The modern theories were extended when Max Born showed that the
distribution of energy was a function of probability. Further, Warner
Heisenberg wrote the Principle of Uncertainty, which says that it is
impossible to determine the exact location of an electron and the vector
direction of its momentum at the same time.
This was followed with the master stroke penned by Erwin Schrodinger.
Using the "Psi function" of Quantum Mechanics, Schrodinger could map the
"wave field" of any particle, thus giving us a theoretical explanation
for the structure of an atom and the entire periodic table of the
elements.
The Quantum mechanics predicts that a wave of a single frequency would
stretch out to infinite proportions, the superposition of a narrow range
of frequencies produces a standing wave function which can be localized
to a much more precise location. Thus the electron and its position
within an atom becomes a cloud of probability.
From this I infer that there are such states as being right and being
wrong, within certain parameters of uncertainty.
Applying the Psi
function, the more vague the statement of the man the greater the
probability of him being correct. The narrower and more specific his
utterance the greater the likelihood of his being wrong.Also, the Principle of Complementarity assures us that if a man alone in
the woods speaks, and his wife can not hear him, he is BOTH right and
wrong until he comes out of the woods.
In the analogy of Schrodinger's Cat, the cat in the box is both dead and
alive until someone opens the lid. The act of observing the phenomenon
determines the outcome.
Thus, the inevitable conclusion is that it doesn't matter what the man
says only his wife can determine whether or not he is correct.
edit, for those that arent familiar with The Schrodinger Cat in the Box Classic Thought Experiment:
Schrodinger's cat is a famous illustration of the principle in quantum theory of superposition, proposed by Erwin Schrödinger in 1935. Schrödinger's cat serves to demonstrate the apparent conflict between what quantum theory tells us is true about the nature and behavior of matter on the microscopic level and what we observe to be true about the nature and behavior of matter on the macroscopic level.

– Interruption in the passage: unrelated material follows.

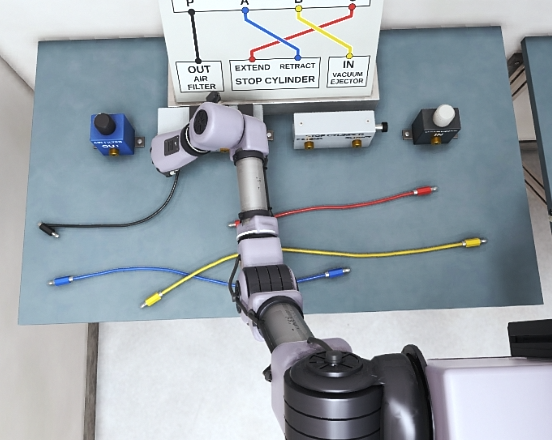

Here's Schrödinger's (theoretical) experiment: We place a living cat into a steel chamber, along with a device containing a vial of hydrocyanic acid. There is, in the chamber, a very small amount of a radioactive substance. If even a single atom of the substance decays during the test period, a relay mechanism will trip a hammer, which will, in turn, break the vial and kill the cat. The observer cannot know whether or not an atom of the substance has decayed, and consequently, cannot know whether the vial has been broken, the hydrocyanic acid released, and the cat killed. Since we cannot know, the cat is both dead and alive according to quantum law, in a superposition of states. It is only when we break open the box and learn the condition of the cat that the superposition is lost, and the cat becomes one or the other (dead or alive). This situation is sometimes called quantum indeterminacy or the observer's paradox: the observation or measurement itself affects an outcome, so that it can never be known what the outcome would have been if it were not observed.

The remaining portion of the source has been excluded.